Yesterday, New York City finally shuttered its notorious "rubber rooms," the Kafkaesque solution devised by officials to deal with teachers who were deemed unfit to remain in classrooms but, armed with tenure, were essentially unfireable. Suspended teachers could only be dismissed from their jobs after a protracted appeals process that could stretch on for months or years, and during which they still received their full salaries.
The unfireable teachers were still required to show up every day to one of several rooms across the city on a schedule that approximated a normal school day. They sat there with nothing to do. It was a long, wasteful war of attrition, with the city hoping that the tedium would eventually compel the suspended teachers to quit. The rubber roomers have now been reassigned to the city's department of education offices, where they'll work until their cases are resolved.

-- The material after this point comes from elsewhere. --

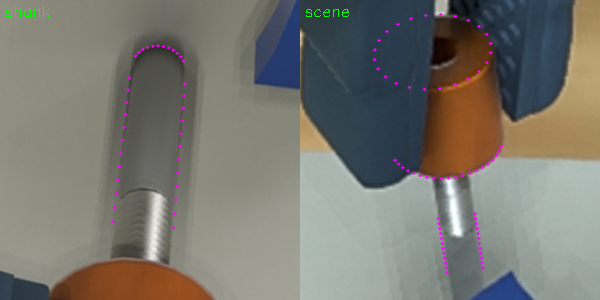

It's hard to tell whether the rubber-room issue was a bigger embarrassment to the school system or to the teacher's union itself. It's the union's job to protect its members, of course. But the inability to fire even the worst teachers was an unmitigated disaster for students. A growing body of evidence suggests that teacher quality is so important a factor in student outcomes that it can offset other considerable factors in a child's education. That is, a good teacher can negate the effects of going to an otherwise bad school; a lousy teacher can negate the effects of going to a good one.
But designating teachers as unfireable means any serious conversation about good and bad teachers -- of what they look like -- is essentially tabled. The end result is that the nation's largest public school system essentially grades all of its teachers "competent," leaving the difficult work of fixing schools undone in the face of maintaining polite fictions.